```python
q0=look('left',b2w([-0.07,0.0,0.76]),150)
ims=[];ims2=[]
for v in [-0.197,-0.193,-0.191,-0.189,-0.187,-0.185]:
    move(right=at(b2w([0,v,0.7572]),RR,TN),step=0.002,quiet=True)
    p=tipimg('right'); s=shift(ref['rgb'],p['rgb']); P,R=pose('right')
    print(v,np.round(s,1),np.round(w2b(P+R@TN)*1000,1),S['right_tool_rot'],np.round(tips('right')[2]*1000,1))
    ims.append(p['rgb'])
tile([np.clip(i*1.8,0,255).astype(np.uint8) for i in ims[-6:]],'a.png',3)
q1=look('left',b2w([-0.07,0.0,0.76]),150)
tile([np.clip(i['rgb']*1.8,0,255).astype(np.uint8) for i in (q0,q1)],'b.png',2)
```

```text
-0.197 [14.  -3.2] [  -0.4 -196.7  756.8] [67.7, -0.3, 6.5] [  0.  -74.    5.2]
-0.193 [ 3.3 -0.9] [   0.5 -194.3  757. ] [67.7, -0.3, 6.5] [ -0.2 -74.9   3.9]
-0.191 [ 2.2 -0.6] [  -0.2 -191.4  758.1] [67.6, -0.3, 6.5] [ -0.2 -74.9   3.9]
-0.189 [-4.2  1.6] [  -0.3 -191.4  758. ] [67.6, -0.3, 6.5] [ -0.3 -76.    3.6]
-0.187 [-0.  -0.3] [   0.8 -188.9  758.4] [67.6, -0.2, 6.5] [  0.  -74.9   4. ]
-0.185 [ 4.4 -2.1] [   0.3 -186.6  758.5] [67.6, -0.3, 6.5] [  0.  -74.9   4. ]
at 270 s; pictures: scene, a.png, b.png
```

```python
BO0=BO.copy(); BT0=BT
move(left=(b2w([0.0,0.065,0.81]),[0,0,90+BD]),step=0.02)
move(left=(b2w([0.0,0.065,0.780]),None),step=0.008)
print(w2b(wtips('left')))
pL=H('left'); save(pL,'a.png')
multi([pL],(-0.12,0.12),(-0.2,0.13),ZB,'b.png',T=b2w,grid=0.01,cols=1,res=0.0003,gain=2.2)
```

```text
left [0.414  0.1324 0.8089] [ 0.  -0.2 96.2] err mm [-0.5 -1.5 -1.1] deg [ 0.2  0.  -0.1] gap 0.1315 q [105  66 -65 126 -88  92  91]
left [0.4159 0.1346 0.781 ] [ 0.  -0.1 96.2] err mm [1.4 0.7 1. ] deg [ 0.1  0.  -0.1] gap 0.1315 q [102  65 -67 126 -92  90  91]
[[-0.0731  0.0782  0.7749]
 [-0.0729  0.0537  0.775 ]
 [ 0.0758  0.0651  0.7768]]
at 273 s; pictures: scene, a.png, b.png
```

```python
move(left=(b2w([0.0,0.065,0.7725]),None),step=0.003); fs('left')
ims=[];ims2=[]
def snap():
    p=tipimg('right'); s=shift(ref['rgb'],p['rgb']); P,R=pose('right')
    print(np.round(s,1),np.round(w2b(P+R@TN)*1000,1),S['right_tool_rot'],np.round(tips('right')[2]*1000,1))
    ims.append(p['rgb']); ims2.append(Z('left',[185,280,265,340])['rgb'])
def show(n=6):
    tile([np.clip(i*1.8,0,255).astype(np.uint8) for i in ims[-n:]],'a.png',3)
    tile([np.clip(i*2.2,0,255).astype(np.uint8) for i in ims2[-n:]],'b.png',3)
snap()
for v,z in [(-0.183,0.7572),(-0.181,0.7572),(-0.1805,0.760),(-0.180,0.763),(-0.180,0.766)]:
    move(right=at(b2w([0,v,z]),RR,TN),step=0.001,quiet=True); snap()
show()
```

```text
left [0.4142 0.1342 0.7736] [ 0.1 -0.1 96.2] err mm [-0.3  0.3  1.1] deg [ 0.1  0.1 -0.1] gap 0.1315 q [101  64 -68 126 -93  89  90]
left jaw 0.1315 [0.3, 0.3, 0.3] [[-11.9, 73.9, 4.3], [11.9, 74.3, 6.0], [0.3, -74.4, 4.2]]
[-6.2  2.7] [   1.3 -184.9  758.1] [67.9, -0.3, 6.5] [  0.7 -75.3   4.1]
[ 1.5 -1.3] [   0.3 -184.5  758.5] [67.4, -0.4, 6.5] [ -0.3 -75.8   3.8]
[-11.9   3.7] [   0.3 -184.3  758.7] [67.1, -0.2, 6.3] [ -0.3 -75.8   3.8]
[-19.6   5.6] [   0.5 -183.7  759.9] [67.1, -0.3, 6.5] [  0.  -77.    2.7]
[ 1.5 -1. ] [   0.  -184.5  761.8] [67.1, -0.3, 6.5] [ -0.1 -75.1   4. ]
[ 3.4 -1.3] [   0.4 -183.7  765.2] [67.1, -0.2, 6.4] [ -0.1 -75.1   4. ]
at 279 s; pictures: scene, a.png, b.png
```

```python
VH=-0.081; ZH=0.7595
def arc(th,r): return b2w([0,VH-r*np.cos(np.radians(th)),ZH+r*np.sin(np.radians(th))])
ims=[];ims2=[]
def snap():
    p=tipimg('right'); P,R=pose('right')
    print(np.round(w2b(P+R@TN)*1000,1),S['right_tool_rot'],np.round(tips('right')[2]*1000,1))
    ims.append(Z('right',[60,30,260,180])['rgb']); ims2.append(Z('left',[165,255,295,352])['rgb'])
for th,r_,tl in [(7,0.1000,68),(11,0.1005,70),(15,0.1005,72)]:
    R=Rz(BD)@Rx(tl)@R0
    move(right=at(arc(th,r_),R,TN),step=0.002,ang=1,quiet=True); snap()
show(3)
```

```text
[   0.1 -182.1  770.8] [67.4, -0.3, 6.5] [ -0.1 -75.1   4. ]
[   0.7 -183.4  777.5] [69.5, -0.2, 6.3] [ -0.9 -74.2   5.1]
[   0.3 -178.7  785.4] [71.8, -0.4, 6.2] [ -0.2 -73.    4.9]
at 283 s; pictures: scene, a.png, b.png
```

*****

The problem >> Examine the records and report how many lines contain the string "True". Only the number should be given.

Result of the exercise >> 3